On 7/17/2017 2:07 PM, Chris Adams wrote:
However, just like RAID is not a replacement for backups, DRBD is IMHO not a replacement for database replication. DRBD would just replicate database files, so if for example file corruption would be copied from host to host. When something provides a native replication system, it is probably better to use that (or at least use it at one level).
Since DRBD is RAID-1, you need double the drives either way, no advantage over two independent copies -- only the potential for replicating errors. You probably need a 10G pipe, with associated costs, for "no performance penalty" DRBD while native replication tends to work OK over slower links.
At this point a 2U SuperMicro chassis gives you 2 SSD slots for system and ZiL/L2ARC plus 12 spinning rust slots for a pretty large database...

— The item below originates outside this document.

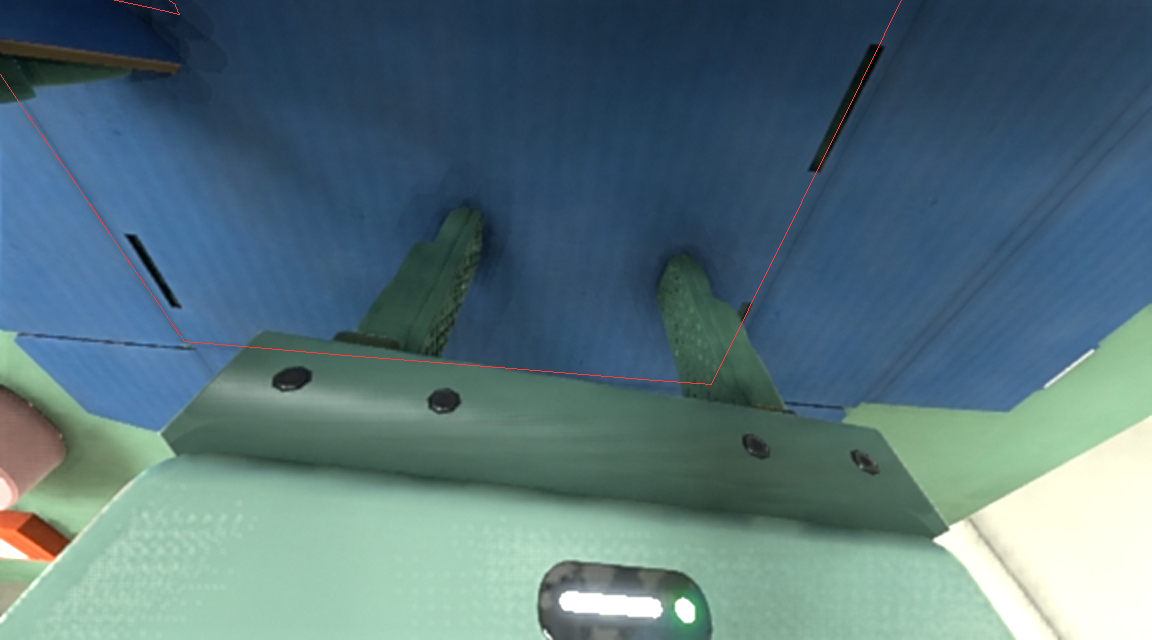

That won't work for VM images, for that you'll need NAS or DRBD but IMO NAS wins. Realistically, a hard drive failure is the most likely kind of failure you're looking at, and initiating a full storage cluster failover for that is probably not a good idea. So you might want a drive-level redundancy on at least the primary node, at which point dual-ported SAS drives in external shelves become economical, even with a couple of dual-ported SAS SSDs for caches. So ZFS setup I linked to above actually comes with fewer moving parts and all the handy features absent from previous-gen filesystems.